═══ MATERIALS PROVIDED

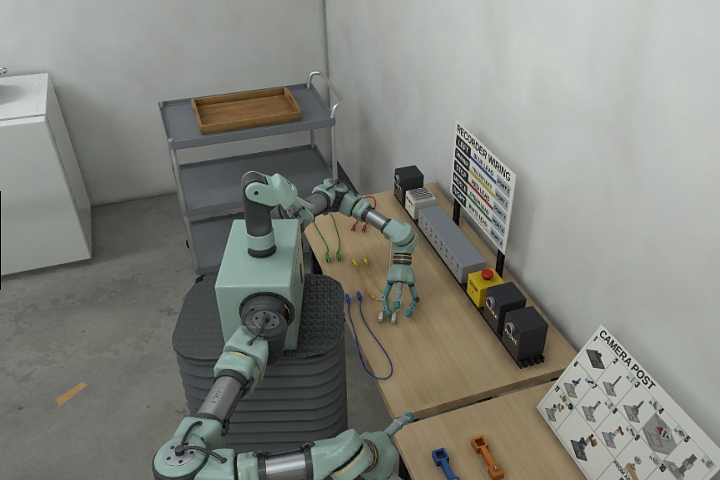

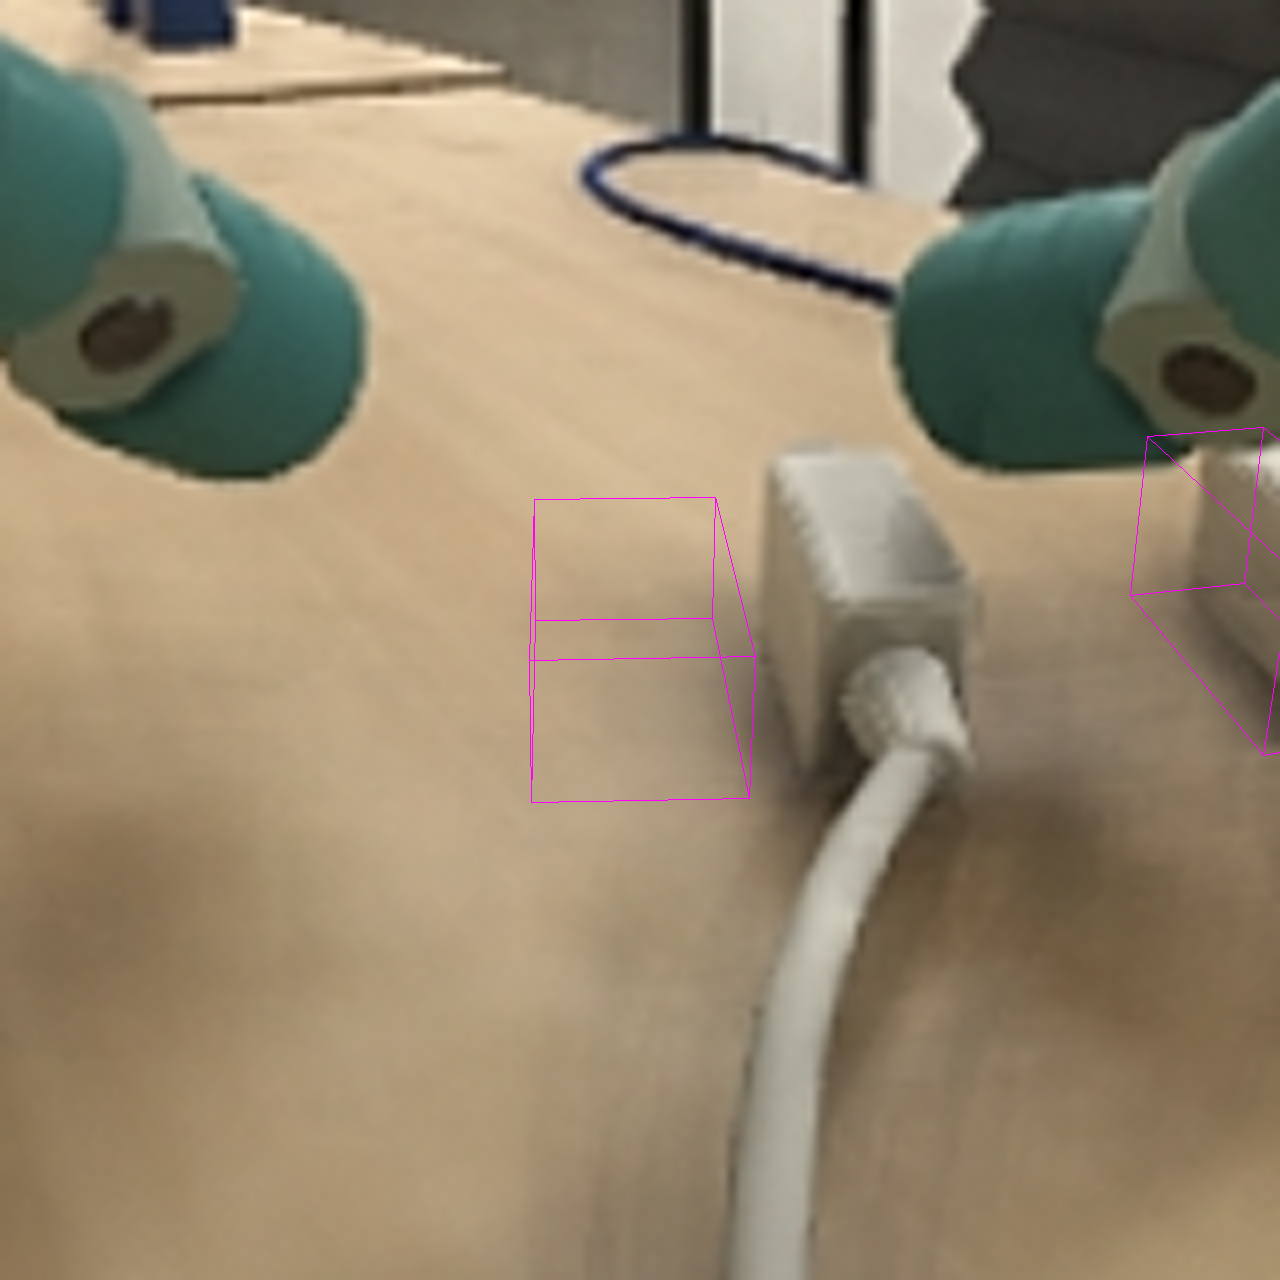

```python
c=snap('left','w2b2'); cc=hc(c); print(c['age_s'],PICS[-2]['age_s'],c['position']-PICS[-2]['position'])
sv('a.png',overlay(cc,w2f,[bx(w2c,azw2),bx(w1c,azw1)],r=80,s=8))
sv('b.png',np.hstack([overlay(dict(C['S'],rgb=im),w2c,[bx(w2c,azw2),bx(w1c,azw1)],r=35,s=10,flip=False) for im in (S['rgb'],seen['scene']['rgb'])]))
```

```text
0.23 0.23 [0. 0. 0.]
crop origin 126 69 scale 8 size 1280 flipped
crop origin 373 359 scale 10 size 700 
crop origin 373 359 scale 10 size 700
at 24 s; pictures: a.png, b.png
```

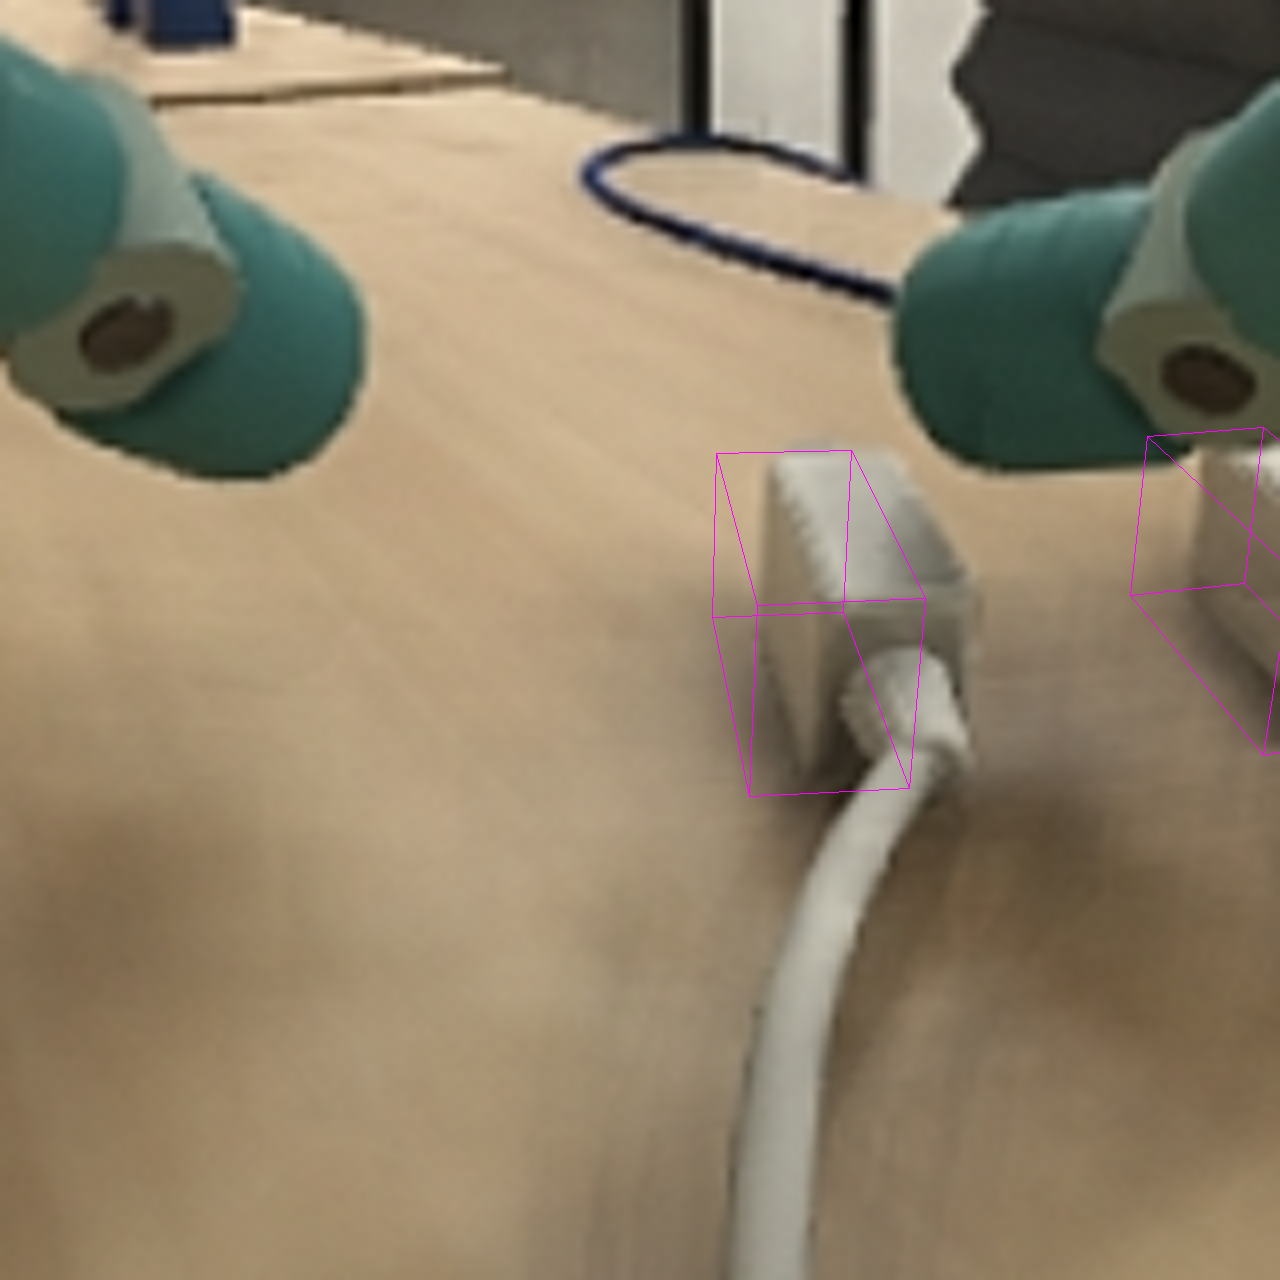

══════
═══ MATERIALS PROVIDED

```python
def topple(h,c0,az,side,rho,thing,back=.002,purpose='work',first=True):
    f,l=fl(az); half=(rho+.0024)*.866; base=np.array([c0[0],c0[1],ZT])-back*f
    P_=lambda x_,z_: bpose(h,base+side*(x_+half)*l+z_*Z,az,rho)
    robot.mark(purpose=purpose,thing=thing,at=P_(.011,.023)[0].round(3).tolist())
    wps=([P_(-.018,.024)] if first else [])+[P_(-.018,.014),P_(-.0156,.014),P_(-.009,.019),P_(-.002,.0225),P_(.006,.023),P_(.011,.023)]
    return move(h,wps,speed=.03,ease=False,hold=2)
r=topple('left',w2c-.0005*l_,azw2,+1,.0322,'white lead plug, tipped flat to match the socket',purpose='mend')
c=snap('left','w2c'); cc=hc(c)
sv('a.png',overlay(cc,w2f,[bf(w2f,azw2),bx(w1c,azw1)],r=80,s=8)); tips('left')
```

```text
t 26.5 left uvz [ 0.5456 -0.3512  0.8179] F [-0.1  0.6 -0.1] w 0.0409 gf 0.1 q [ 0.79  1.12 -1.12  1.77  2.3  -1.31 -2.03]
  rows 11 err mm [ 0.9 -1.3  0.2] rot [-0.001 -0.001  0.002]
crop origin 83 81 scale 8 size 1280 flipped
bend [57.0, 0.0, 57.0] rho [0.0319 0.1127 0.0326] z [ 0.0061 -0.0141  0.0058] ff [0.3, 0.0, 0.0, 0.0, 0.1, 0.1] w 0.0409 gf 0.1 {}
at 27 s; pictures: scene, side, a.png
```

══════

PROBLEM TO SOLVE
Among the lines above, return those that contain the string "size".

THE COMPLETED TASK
crop origin 126 69 scale 8 size 1280 flipped
crop origin 373 359 scale 10 size 700 
crop origin 373 359 scale 10 size 700
crop origin 83 81 scale 8 size 1280 flipped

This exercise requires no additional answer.